I try to use the end/beginning of each step to adjust my balance and the balance of my partner if I am leading. That way, I never fall too far off balance. I am not perfect by any means, but I have practiced enough that most of the time, my off-balance moments are private, and I fix them before other people must deal with them. This subtle level of awareness adds to your quality of movement and provides your partner with a much nicer, fluid dance overall.

Micro pauses improve your musicality

Micro pauses provide what I think of as the heartbeat of tango: the Bum, Bum, Bum of each step having power, energy, balance, the sensuality of a big cat ready to pounce. Without them, the dance is set in motion and moves down the floor like a robot set in motion: no heartbeat. A dance like that is like a flat line on the heart monitor: it’s dead. Get your tango off life support and use those micro pauses!

Again, if you are completely on balance at the beginning of a move, you have more choices of how to play with the music. If you are off-balance, you usually have only one speed and direction you can go. I like to have choices to play with in the music. This moment gives you time to choose whether to move, to pause, to switch feet, to catch your partner’s balance—way more fun than just walking on the beat for ten minutes.

Exercises towards a balanced, fluid dance

I had to make up exercises to slow my brain down when I learned to finish each step. My brain was SURE that my body had completed a step long before I arrived on axis. I am certain that I am not the only human with this problem :-)

Walking with adornos

The point of the adornos is not to scribble all over the dance: it’s to encourage pauses and to help keep a dynamic balance during pauses. For each step, FINISH the step and then explore the world of your free leg. If you arrive on balance, there is a lot here to mine for quality of movement and musical expression. For me, I started to do this because otherwise I would try to slide through the end of move into the next step, missing that crucial moment where I was between the steps. Mantra: the last step is past; the next step has not yet happened. There is only this moment.

Change direction every step (the grid game)

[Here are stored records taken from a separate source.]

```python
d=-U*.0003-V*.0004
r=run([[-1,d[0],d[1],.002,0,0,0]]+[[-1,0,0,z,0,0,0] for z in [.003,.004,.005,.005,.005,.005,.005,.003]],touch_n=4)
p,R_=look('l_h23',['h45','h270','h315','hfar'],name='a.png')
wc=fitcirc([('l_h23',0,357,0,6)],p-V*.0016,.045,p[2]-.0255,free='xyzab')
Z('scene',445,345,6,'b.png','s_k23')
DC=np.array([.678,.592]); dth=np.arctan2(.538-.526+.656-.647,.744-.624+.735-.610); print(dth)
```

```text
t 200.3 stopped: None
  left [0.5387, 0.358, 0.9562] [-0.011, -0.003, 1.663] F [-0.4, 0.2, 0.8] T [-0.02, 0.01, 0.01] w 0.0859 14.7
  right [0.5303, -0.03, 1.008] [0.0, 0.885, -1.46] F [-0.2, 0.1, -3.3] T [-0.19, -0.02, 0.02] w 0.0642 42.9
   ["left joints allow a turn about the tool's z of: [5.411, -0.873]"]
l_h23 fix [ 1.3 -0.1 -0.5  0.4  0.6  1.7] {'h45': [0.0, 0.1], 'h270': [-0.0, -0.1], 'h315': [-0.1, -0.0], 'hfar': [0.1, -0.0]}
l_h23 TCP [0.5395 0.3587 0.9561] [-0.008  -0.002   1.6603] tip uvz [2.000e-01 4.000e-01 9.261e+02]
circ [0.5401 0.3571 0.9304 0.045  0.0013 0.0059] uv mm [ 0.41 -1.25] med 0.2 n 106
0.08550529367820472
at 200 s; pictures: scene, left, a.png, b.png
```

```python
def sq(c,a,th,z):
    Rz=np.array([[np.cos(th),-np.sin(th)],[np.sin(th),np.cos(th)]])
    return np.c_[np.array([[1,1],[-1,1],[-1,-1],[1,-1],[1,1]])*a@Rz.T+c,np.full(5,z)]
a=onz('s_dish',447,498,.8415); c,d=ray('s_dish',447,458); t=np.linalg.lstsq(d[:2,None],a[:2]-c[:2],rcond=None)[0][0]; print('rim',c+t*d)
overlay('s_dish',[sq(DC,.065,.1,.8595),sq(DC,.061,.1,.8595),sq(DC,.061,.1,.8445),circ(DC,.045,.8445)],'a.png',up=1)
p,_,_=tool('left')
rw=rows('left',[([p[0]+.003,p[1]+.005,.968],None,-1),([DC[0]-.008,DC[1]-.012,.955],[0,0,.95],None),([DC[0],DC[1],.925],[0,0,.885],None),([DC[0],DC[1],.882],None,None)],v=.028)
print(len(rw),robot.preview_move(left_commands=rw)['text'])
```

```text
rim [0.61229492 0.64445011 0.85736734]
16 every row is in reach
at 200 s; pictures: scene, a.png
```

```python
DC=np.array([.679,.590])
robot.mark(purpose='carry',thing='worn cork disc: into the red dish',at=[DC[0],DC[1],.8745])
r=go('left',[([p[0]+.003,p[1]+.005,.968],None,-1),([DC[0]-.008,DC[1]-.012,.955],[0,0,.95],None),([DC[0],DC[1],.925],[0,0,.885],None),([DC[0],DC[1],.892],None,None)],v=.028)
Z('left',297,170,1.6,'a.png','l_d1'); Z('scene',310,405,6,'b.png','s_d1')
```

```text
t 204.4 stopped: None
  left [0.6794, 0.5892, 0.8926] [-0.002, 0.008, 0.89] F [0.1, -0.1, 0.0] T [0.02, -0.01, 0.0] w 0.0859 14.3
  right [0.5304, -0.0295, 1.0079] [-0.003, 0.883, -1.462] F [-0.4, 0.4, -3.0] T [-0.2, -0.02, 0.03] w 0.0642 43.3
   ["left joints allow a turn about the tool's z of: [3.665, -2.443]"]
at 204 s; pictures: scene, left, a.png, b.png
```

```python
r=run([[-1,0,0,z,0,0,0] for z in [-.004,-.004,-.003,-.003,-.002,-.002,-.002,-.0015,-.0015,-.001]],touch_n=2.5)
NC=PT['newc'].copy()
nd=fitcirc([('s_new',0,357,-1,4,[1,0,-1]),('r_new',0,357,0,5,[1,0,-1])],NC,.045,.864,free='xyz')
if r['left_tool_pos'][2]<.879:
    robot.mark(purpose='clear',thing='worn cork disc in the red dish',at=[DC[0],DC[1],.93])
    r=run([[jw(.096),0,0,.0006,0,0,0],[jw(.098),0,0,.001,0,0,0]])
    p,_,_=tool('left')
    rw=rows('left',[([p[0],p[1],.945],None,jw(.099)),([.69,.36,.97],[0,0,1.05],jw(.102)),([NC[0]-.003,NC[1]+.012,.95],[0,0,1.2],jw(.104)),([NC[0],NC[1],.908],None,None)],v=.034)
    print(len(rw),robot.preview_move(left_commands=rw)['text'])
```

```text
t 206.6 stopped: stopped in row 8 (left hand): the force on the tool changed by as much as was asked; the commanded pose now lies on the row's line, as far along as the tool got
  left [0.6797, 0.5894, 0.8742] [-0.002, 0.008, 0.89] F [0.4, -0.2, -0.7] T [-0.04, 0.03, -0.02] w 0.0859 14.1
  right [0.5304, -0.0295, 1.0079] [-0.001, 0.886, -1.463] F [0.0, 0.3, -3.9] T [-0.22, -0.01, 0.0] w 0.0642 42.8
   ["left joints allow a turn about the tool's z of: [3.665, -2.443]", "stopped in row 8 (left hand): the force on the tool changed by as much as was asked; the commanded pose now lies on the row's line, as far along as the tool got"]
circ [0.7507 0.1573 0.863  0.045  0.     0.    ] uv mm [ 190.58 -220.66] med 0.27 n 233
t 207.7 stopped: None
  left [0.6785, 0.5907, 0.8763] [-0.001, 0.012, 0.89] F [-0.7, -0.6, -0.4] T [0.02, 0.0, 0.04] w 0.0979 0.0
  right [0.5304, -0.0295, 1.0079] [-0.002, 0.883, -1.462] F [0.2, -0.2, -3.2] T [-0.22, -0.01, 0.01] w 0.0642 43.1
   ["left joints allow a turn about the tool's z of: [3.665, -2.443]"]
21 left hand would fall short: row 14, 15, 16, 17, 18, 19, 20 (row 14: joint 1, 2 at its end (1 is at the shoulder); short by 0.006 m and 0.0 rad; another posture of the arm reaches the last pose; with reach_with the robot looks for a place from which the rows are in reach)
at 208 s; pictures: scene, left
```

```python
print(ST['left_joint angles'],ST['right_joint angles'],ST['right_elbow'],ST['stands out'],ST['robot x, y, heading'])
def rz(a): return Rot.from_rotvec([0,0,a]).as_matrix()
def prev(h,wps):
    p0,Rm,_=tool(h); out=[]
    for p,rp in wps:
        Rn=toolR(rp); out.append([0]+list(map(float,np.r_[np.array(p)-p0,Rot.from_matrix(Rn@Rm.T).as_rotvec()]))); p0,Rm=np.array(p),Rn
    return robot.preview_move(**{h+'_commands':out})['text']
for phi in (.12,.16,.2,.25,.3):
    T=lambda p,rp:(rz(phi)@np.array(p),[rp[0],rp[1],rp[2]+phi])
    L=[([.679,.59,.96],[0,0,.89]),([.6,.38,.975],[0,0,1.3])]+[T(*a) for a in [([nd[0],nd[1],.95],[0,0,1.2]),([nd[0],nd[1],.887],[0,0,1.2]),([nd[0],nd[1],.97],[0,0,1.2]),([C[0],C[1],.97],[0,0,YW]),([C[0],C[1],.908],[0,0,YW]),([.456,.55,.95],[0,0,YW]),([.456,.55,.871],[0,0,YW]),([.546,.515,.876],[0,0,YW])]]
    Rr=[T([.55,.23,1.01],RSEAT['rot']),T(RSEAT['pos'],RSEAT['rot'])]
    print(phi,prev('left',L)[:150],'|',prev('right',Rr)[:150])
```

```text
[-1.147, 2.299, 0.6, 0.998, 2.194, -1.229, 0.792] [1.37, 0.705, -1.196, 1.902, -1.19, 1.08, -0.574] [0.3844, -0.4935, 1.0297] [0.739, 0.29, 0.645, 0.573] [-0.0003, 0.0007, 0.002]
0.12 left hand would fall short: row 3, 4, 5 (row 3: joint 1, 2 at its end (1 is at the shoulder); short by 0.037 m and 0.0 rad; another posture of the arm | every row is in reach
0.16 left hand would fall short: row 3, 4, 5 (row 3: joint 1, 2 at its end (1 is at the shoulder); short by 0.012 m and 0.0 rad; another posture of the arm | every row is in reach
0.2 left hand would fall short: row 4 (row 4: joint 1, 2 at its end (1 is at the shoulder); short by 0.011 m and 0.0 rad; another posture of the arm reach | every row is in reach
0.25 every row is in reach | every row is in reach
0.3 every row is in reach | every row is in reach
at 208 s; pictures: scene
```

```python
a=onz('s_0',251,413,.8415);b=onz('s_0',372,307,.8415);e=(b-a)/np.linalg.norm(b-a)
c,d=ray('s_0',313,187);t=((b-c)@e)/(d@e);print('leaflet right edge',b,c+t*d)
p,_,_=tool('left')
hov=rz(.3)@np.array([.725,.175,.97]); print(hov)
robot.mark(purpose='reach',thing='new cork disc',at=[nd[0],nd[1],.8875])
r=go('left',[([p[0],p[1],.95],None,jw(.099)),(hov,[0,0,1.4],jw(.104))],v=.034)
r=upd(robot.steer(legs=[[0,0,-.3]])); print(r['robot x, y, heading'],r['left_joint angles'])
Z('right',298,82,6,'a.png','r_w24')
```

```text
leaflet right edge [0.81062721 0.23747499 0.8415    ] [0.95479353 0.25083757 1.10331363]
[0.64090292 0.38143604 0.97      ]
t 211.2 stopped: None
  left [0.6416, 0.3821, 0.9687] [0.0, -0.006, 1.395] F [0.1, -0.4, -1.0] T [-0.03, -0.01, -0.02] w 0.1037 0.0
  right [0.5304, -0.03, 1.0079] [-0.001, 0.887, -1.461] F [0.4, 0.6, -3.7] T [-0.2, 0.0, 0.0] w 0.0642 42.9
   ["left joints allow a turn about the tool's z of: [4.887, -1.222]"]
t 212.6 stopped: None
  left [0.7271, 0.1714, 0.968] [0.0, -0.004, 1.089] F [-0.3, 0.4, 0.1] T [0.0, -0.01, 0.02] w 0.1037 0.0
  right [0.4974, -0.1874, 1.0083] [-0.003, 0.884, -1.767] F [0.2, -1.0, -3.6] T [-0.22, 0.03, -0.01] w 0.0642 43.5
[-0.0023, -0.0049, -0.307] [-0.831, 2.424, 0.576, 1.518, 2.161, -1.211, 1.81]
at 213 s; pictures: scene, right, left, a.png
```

Pretend you are on a piece of graph paper. For each step, you must step direction forward, side or back, as if on a grid and you CANNOT go two steps in the same direction. Find out which of your steps are easy to finish, which make you fall over, and focus on the difficult ones. Put on music and play with different speeds (or add adornos) to make this feel more like a dance.

Mirror game

Facing a partner but not touching, try to complete steps in slow motion, again changing directions often. Don’t begin a new step until your partner looks like they are totally on balance. For more challenge, pause longer at the pauses sometimes, and other times try to shorten the “micro pause” timing, moving when it feels like your partner has arrived on axis, but before they start to adorn and play.

It gets easier and faster

Remember that when your brain gets this idea fully wired into place, you will suddenly be able to speed up the process to where other people can’t see the micro pause, but they can feel the improvement in your balance, energy, and musicality! It does take patience to slow down enough to really practice this, so good for you for doing the extra work to make your dance truly fluid by pausing!